I’m working with BritMums promoting #TheHolidayMakers campaign, sponsored by The Year of Engineering.
It’s all about getting children excited about engineering with fun and stimulating activities that will keep them engaged all summer long.
Check out https://www.yearofengineering.gov.uk/theholidaymakers to find activities for your child, including challenges in which they could win cool prizes!
Participate in week 2’s engineering challenge, the Ring Wing Glider Challenge, and you could win a STEM workshop for your school.
The Holiday Makers
The Holiday Makers is a new section of the Year of Engineering website filled with fun activities and challenges designed to entertain and inspire our children all summer long. The Year of Engineering is a government campaign designed to change our perceptions of engineering by getting children involved and showing them what engineers actually do. Engineering is all around us and is involved in a variety of careers. The Holiday Makers and the Year of Engineering aim to highlight the skills and interests that make children natural engineers - they are problem-solvers, makers, builders and designers, and generally curious about the world around them.
Stop by with your family each week this summer to check out the latest engineering challenge from the Holiday Makers. And be sure to check out all of the engineering activities available on the site. There’s even a holiday journal to record all your Holiday Makers progress over the summer. Children can collect stamps in their digital journal by completing different activities or download a printable version to track their progress.
On the Holiday Makers site, you can check out events happening near you like the Engineering Open House Day on Friday 3 August 2018. You get behind the scenes access to a wide variety of places to show what a career in engineering looks like.
If you're near London, check out FixCamp - a design and engineering summer activity programme, where young people come together to think and build big.
Engineering Challenge: Make a Ring Wing Glider
The Ring Wing Glider Challenge is the engineering challenge for week 2 from The Holiday Makers. They have a template and instructions to make a ring wing glider.
Print out the template on printer paper or 160gsm card (which is twice as thick as regular paper).
In addition to the template, you’ll need scissors, tape, and straws.
Cut the template out and tape each paper strip together to form a ring. Tape the straws onto the gray marks on the large paper ring. The gray marks help the straws to be evenly spaced.
Attach the straws to the small ring.
Send the ring wing glider flying!
How can you change the design to make it fly faster or farther?
Does how you throw the glider make a difference in the way it performs?
What about using different sizes or amounts of straws?
Build different gliders and compare how they fly. You can create a data table like we did for our paper airplane experiment.
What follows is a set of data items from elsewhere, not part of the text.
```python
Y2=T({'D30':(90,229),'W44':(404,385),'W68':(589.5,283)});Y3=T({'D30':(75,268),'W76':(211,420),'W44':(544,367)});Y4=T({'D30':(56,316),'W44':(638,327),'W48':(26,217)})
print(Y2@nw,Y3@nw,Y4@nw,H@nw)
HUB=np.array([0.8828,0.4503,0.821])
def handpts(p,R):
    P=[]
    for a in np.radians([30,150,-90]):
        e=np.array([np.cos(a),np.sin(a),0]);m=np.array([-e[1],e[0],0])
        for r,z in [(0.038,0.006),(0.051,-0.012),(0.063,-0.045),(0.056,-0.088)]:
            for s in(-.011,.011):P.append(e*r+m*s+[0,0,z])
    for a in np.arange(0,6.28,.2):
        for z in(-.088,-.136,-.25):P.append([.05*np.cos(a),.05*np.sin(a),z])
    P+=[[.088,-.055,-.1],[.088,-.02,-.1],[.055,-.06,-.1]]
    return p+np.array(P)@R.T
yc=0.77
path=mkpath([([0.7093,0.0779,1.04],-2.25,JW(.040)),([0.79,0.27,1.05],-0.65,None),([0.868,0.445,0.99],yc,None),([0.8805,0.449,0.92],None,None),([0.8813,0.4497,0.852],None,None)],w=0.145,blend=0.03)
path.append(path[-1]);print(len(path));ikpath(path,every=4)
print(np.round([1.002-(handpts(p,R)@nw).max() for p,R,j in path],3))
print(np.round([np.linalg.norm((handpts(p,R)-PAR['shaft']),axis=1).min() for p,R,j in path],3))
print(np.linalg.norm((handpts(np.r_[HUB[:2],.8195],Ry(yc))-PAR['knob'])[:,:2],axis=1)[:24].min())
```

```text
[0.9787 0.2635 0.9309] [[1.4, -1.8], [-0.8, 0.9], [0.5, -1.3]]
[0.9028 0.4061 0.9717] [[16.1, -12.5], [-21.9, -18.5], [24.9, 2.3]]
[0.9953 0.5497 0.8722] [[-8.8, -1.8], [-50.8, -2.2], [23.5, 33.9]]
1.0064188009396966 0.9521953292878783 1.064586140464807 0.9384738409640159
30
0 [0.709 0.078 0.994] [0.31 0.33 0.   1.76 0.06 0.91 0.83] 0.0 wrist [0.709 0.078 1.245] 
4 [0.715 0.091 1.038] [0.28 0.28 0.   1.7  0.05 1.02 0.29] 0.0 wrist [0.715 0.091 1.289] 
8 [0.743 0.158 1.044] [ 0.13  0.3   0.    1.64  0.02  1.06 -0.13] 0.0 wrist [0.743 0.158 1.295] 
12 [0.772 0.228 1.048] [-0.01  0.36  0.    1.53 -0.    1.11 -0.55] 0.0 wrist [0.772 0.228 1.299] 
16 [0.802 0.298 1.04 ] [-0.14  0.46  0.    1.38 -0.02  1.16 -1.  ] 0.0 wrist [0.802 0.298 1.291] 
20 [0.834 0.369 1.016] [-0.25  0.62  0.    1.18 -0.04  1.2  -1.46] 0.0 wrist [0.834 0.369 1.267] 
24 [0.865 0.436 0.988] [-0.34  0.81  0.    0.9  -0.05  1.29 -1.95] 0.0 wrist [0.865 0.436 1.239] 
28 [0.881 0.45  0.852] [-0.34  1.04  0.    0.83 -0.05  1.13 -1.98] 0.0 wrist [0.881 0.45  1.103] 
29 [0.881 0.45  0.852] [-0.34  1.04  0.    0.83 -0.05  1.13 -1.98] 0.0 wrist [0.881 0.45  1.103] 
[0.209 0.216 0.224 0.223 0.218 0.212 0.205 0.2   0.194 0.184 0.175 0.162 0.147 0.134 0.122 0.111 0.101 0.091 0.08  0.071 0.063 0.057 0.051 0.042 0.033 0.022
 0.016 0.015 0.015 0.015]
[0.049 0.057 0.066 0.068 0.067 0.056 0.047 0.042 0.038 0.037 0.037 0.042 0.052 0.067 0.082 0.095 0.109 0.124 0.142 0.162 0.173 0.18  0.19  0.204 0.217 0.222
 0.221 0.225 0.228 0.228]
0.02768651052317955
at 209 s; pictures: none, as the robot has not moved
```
What will you measure? Try one of these:
- the distance the glider flies,
- how long it stays in the air, or
- how close it lands to a target.
We made two more gliders.
One glider had rings twice as big as the template. The other glider had rings twice as big, as well as straws twice as long.
We compared how far the three gliders flew.
The longer glider with big rings went the farthest. The original glider traveled the next greatest distance. The glider with big rings but regular length straws traveled the shortest distance.
Here’s a close up of all three of our glider designs.
It’s your turn to build a ring wing glider and enter the competition. You could win a STEM workshop for your school. Ready to enter? Make a photo or video of your ring wing glider in action. Ask an adult to share it on social media for you by 10th August and include the details below.
- Twitter – Include #TheHolidayMakers, @YoEgovuk and @RoyalAirForce in the post
- Instagram – Include #TheHolidayMakers and @yearofengineering and @royalairforceuk in the post
- Facebook – Respond to the challenge post on The Year of Engineering Facebook page including #TheHolidayMakers, @yearofengineering and @RoyalAirForce
See the Holiday Makers website for the full terms and restrictions.
More from the Holiday Makers
The Holiday Makers site has a selection of videos showcasing what engineering looks like in the real world, too. These videos are sure to inspire the next generation of engineers.
My children loved watching the Method Behind the Magic video where we follow engineer Chelsea, who works at the Warner Brothers Studio Tour at the Making of Harry Potter.